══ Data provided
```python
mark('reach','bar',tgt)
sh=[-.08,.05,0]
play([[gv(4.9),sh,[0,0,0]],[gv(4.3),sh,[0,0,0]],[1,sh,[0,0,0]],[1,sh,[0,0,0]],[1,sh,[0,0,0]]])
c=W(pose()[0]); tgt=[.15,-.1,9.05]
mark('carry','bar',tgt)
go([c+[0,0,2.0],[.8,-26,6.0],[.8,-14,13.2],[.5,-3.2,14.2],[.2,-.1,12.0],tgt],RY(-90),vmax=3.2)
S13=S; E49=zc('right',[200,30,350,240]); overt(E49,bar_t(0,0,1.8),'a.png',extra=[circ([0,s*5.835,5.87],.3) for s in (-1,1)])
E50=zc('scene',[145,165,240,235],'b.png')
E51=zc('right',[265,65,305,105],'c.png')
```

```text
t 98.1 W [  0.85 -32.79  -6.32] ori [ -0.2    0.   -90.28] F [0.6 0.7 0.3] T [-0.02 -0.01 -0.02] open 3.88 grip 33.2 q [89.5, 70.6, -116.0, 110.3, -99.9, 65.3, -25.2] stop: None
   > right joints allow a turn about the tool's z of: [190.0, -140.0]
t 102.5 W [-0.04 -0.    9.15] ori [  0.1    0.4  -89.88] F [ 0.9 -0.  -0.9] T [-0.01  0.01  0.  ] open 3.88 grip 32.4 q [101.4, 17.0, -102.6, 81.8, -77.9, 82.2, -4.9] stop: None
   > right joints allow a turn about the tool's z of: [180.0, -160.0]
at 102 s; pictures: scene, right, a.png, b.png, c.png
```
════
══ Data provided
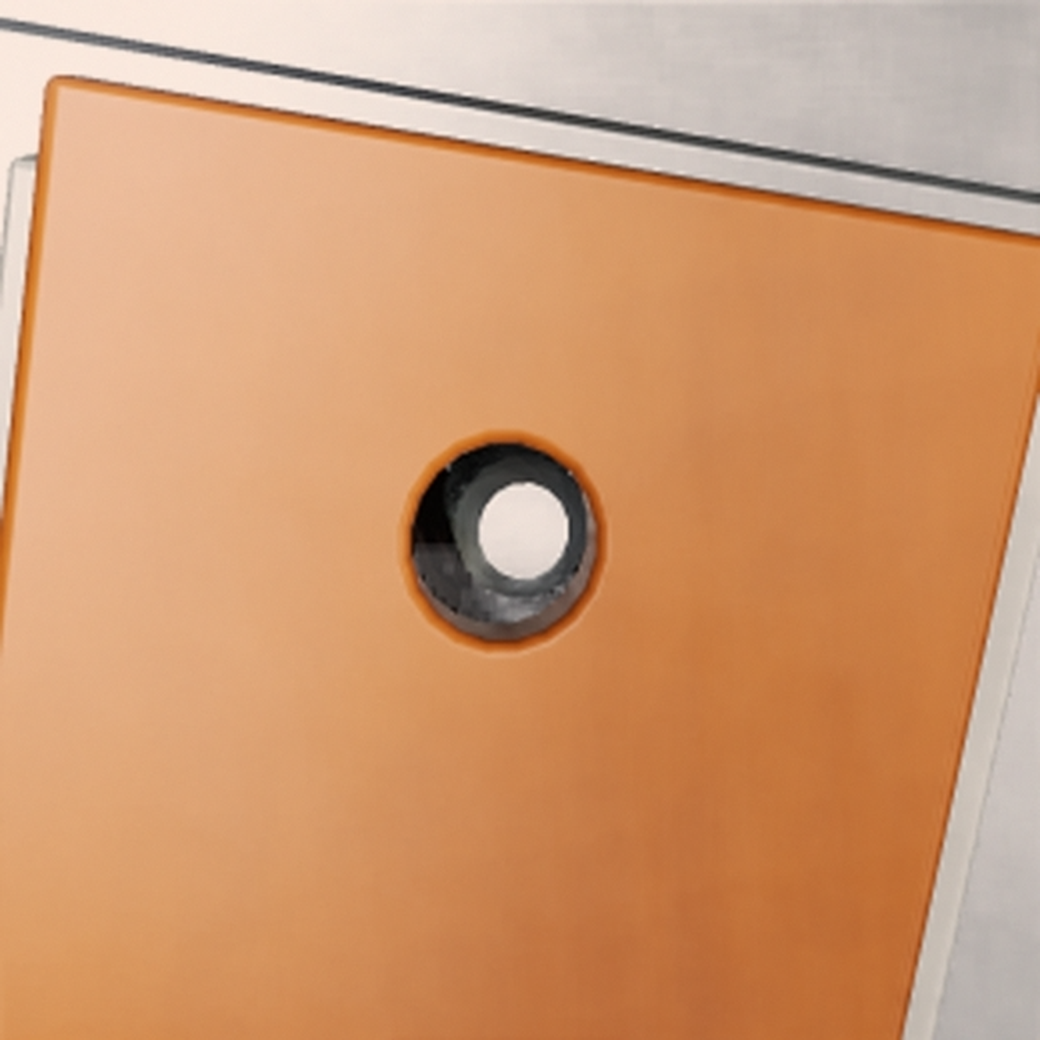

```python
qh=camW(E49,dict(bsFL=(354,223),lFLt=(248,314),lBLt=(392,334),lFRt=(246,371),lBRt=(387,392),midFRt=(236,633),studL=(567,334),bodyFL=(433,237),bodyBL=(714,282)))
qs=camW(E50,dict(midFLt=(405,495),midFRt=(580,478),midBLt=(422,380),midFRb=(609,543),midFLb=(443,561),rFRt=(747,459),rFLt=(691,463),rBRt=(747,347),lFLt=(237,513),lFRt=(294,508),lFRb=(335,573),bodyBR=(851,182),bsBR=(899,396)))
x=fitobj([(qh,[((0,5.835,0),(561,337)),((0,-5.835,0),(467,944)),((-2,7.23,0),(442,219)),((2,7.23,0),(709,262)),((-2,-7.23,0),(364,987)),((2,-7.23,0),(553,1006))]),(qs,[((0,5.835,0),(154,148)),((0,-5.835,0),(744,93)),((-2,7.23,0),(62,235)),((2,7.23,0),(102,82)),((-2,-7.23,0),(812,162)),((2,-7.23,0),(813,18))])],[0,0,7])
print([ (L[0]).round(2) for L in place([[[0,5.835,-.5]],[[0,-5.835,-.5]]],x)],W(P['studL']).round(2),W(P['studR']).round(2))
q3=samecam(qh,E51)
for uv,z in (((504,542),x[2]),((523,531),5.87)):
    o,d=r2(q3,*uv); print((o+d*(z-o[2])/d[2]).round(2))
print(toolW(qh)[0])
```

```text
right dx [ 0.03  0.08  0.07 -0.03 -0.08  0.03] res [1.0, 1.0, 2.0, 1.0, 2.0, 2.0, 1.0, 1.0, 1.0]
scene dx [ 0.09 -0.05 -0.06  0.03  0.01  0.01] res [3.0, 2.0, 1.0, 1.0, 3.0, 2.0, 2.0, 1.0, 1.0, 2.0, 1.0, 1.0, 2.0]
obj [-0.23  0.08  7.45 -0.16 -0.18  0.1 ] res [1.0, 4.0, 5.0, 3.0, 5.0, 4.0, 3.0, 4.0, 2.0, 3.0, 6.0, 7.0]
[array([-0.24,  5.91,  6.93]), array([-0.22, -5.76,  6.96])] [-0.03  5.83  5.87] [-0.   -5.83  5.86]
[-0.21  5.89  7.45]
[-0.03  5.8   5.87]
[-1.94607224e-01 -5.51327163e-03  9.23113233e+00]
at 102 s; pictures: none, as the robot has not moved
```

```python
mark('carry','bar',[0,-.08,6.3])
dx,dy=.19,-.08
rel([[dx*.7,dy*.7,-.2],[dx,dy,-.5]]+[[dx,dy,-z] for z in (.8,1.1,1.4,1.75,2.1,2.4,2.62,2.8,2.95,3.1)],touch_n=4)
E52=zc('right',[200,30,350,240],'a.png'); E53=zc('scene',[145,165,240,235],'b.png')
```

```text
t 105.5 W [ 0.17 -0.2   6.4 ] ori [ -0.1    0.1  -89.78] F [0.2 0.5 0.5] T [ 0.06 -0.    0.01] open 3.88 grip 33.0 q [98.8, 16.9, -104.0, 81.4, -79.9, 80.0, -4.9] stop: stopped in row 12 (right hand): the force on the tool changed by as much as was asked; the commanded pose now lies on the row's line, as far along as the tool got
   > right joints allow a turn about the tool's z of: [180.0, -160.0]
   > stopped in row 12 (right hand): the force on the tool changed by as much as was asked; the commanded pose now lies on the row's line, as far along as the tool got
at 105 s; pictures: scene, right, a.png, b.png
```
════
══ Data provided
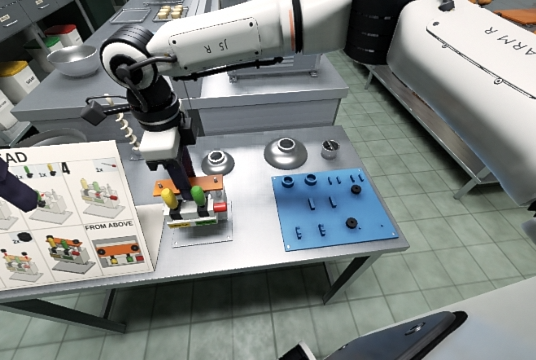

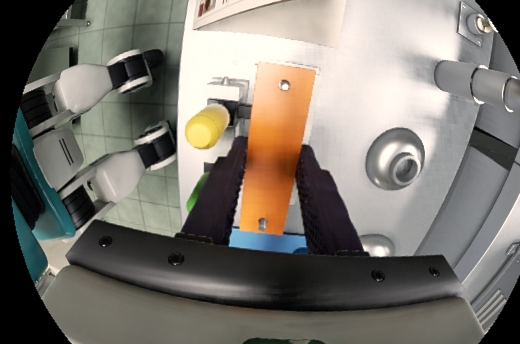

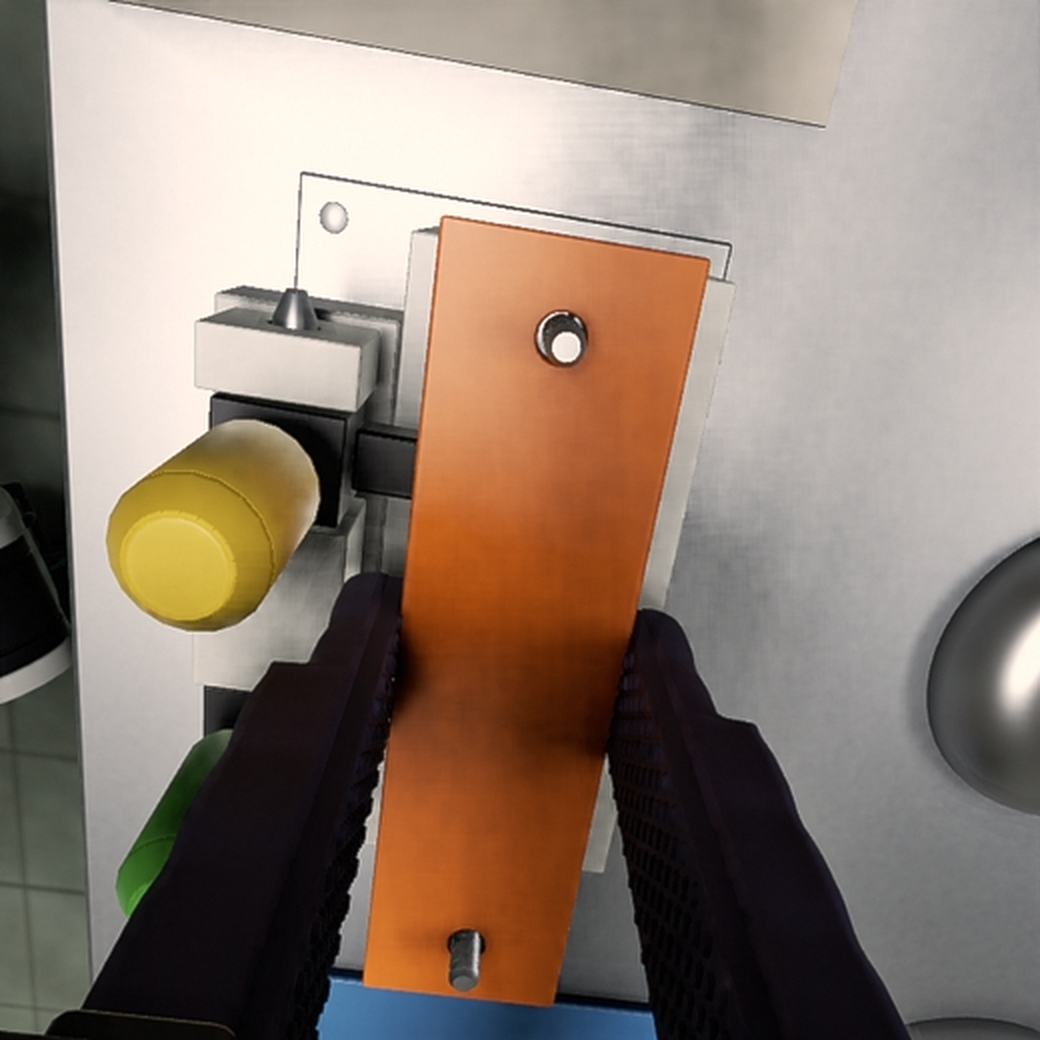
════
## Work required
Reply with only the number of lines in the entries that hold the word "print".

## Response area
3